Fabrice Aragno signe «Le Lac», son premier long métrage à Locarno

"Le Lac" de Fabrice Aragno, en compétition internationale à Locarno, est porté par la présence intense de l'actrice française Clothilde Courau au côté du navigateur suisse Bernard Stamm. Le couple affronte une course de voile nocturne sur le lac Léman.
(Keystone-ATS) Choix courageux, «Le Lac», premier long métrage de fiction du réalisateur neuchâtelois, s’appuie sur une narration visuelle et sonore, sans dialogues. «Ce n’est pas un choix, c’est naturel», explique Fabrice Aragno à Keystone-ATS. Pour lui, le cinéma est avant tout un art de l’image et du son, à l’instar de la musique ou de la peinture.
Le réalisateur évoque huit ans de création, impactés par la pandémie et la disparition de Jean-Luc Godard, pour ce projet qui va au-delà du simple décor nautique. Inspiré par une course de voile sans assistance de cinq jours sur le lac Léman, le film explore la confrontation entre un couple, la nature et la fatigue extrême: «On devient des animaux. On ne dort plus. On ressent chaque chose plus intensément».
«Exprimer ce qu’on n’arrive pas à dire»
Plus qu’un récit, «Le Lac» est une expérience sensorielle. «Je voulais exprimer ce qu’on n’arrive pas à dire. «C’est entre les mots que ça se passe. Entre deux silences. Il faut écouter ce qui ne s’entend presque pas. Ce qui circule dans un couple, dans un deuil, dans l’amour.» Le silence devient ici langage. La caméra, un pinceau.

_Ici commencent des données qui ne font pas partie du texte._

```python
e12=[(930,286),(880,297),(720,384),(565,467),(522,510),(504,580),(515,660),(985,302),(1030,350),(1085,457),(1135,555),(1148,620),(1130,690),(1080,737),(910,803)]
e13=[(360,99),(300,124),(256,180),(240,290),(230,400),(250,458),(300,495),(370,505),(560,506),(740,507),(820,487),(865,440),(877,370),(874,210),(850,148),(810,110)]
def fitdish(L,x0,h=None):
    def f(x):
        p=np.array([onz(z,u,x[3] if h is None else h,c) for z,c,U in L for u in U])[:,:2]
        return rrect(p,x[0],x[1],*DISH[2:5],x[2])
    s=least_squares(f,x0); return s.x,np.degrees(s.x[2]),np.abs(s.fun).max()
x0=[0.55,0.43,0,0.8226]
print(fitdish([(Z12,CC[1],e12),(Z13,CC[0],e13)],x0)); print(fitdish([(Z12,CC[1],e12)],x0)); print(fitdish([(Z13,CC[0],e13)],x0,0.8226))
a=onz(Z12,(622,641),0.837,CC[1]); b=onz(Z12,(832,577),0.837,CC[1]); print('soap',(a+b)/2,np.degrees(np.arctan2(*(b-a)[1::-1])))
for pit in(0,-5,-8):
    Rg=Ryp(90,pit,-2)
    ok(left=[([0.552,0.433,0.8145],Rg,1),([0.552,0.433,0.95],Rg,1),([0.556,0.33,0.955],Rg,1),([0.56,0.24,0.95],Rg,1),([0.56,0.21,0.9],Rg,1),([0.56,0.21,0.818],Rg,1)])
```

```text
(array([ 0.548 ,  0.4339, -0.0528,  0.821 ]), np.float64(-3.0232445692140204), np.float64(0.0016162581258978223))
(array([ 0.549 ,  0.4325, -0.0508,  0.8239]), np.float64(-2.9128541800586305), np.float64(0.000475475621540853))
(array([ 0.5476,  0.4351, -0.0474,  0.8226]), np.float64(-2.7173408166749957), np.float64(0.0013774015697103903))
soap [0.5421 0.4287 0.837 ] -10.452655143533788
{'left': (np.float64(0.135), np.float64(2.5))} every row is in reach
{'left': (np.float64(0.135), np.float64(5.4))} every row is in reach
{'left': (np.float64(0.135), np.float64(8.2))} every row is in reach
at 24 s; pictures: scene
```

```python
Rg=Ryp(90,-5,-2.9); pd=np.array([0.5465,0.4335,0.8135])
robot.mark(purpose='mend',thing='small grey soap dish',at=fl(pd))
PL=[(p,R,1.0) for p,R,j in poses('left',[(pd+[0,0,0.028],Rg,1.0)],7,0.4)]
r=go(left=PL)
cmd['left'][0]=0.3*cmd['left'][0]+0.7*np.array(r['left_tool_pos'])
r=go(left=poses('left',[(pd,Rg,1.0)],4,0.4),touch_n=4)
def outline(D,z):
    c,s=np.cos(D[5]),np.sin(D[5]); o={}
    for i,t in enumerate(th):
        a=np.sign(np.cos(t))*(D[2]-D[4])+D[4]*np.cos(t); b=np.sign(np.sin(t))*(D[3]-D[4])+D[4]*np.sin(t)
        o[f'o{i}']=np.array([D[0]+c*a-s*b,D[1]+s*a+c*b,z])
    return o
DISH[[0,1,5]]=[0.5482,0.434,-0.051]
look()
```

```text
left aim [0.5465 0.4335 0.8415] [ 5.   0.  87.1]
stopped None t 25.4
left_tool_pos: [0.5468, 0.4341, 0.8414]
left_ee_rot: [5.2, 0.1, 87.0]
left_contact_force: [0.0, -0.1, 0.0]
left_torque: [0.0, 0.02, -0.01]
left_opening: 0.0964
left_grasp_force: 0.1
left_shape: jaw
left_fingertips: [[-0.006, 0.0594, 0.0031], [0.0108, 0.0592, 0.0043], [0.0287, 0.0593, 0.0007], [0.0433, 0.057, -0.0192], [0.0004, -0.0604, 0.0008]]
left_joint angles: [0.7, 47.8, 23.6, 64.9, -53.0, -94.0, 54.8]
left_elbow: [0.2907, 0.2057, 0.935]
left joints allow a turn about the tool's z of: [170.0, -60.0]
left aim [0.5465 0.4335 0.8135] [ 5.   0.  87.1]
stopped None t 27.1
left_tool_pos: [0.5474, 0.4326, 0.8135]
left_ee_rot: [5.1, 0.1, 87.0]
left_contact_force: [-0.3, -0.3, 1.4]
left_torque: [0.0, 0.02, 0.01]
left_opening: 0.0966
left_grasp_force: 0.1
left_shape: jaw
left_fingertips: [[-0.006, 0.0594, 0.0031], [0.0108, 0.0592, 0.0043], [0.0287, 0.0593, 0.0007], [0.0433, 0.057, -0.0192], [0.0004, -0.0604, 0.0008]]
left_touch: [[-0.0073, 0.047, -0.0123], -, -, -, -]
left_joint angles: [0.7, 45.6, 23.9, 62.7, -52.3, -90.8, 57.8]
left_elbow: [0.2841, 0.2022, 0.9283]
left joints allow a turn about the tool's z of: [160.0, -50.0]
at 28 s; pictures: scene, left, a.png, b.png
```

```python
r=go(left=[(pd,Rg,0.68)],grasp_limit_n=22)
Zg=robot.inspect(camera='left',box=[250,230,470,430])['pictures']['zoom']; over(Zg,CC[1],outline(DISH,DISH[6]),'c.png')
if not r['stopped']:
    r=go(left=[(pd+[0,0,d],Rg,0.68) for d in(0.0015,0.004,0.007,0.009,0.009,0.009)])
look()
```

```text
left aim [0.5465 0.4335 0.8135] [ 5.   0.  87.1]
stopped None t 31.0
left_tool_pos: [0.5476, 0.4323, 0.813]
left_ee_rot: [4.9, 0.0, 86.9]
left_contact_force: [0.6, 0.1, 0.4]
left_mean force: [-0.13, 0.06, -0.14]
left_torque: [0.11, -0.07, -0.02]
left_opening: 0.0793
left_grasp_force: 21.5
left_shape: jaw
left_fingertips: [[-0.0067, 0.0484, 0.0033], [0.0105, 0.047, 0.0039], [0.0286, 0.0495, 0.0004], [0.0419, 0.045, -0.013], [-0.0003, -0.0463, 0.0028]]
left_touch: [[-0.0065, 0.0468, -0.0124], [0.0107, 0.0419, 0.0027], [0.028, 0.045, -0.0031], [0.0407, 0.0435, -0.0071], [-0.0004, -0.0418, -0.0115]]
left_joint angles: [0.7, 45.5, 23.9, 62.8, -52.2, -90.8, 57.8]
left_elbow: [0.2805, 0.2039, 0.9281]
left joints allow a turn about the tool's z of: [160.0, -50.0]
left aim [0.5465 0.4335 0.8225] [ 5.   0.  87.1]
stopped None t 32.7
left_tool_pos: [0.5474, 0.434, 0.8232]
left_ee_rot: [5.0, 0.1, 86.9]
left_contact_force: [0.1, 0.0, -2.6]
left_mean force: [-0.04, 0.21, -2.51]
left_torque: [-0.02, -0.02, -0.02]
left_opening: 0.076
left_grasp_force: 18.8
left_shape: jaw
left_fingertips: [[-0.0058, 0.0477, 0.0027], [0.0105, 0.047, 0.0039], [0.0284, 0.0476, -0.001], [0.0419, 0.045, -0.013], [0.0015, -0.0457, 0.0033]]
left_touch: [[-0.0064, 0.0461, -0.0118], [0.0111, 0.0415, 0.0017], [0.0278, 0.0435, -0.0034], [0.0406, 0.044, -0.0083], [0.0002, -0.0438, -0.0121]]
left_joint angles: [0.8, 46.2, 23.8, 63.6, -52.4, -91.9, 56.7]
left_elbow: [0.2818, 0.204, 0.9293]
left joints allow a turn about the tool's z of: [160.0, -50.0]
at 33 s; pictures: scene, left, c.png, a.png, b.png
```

Car cette expérience intime rejoint une réflexion picturale: «Tous les peintres sont restés sur la rive, moi, je veux entrer dans le tableau.» Friedrich, Munch, Turner mais aussi Hergé l’inspirent.
De la peinture, il glisse à la littérature. Duras, Flaubert, von Kleist irriguent le projet. Fabrice Aragno abandonne très tôt la structure traditionnelle du scénario pour construire son film à partir de notes, d’images, de phrases marquantes.
Le scénario initial a fini «brûlé». Cette approche singulière a valu au projet d’être sélectionné à l’Atelier de la Cinéfondation à Cannes en 2021, juste après la pandémie.
Le tournage évolue au gré des intuitions. Une scène autour d’un ballon rouge, comme dans la peinture de Félix Vallotton (Le ballon, 1899), surgit d’un jeu d’ombres dans le jardin de Bernard Stamm.
Bernard Stamm, du marin au comédien
Fabrice Aragno cherchait un acteur suisse, mais imaginait mal deux comédiens sur un voilier. C’est Bernard Stamm, navigateur suisse, qu’il repère par hasard et contacte pour des essais.
«Je l’ai appelé, pensant qu’il était en pleine mer. Il était dans un centre commercial. On est partis à Brest avec Clothilde Courau et mon assistant. On a tourné des essais en une soirée. C’était parfait».
La projection est prévue le 14 août à la salle FEVI (Palexpo).